Чуть заметно улыбаясь, так, что его умные синие глаза оставались серьезными, он сказал:
— Бенджамин не преувеличивал. Ты действительно выглядишь гораздо лучше.
— Своим медицинским мастерством он спас мне жизнь. Я в долгу и у вас, дон Исаак, ведь вы приняли врага в своем доме. — Взгляд Риго скользнул на письмо, которое держал Исаак, потом снова на его лицо.
— К сожалению, наша встреча состоялась не при самых благоприятных обстоятельствах. В тебе течет моя кровь, и я не мог отказать тебе, — ответил Исаак, подходя ближе к кровати.
— Думаю, мы найдем общий язык, даже если и не понравимся друг другу, — сказал Исаак раздраженно. — Мы оба вынуждены полагаться на свой ум. Сейчас вы в моей власти. И прежде чем я позволю вам отправиться вместе с Бенджамином в Эспаньолу, я больше узнаю о вашем старшем брате — доминиканце. — С этими словами он протянул Риго письмо.
Мельком взглянув на печать и узнав отпечаток доминиканского монастыря в Санто-Доминго, Риго рассмеялся:
— Черт возьми, какой же путь проделало это послание, чтобы добраться до меня, а вы решили, что Бартоломео — шакал Вликой Инквизиции! — При мысли о том, что мягкосердечный Бартоломео может быть инквизитором, Риго расхохотался. — Кто угодно станет наживаться на человеческом несчастье, только не мой старший брат. Он посвятил свою жизнь тому, чтобы защищать жалких дикарей-индейцев. Бартоломео де Лас Касас еще меньше, чем вы, одобряет то, что я стал солдатом. — Потом Риго пришла в голову другая мысль, и он снова едва удержался, чтобы не рассмеяться.

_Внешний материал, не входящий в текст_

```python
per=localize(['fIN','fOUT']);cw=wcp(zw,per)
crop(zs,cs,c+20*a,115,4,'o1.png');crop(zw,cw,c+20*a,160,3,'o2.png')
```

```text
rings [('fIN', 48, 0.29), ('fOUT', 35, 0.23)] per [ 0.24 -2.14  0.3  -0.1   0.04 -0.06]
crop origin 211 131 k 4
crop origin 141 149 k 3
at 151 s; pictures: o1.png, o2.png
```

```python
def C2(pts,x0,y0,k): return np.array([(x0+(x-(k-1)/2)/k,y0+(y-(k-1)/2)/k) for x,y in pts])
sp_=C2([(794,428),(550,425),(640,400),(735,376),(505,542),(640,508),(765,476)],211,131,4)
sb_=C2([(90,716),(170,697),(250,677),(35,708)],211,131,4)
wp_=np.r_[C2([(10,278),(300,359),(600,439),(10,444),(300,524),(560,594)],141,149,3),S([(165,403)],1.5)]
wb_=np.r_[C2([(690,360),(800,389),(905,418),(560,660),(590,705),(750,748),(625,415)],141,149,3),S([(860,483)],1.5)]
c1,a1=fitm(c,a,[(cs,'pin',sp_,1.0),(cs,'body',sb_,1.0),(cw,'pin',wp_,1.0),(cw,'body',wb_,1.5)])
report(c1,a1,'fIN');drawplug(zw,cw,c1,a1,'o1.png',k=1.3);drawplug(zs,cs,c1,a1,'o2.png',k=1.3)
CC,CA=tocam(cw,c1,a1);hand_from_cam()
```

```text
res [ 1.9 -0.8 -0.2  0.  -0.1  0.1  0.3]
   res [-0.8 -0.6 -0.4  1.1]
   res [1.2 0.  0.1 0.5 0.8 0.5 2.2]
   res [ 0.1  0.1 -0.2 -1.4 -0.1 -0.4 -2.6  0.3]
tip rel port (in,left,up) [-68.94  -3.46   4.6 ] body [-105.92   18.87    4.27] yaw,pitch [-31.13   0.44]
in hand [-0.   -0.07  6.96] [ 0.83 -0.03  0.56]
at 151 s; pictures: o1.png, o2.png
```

«Что подумает этот благочестивый священник, когда узнает, что семья Риго — иудеи?» Представив себе, как Бартоломео стоит на коленях во время утренней молитвы, Риго преломил печать и начал читать.
«2 июля 1523 года
Мой дорогой Родриго!
Я принял решение присоединиться к ордену святого Доминика, дабы успокоить бурю, царящую в душе.
Став свидетелем кровавых преступлений, совершаемых нашими соплеменниками против коренного населения этих островов, я около десяти лет открыто осуждал ужасную несправедливость, обращаясь к колониальным властям; более того, предпринял путешествие в Испанию, дабы изложить происходящее перед королевским судом. Ничего не добившись, я вместе с несколькими добрыми братьями основал в Санто-Доминго небольшую мирную обитель. Но сердце мое все еще неспокойно.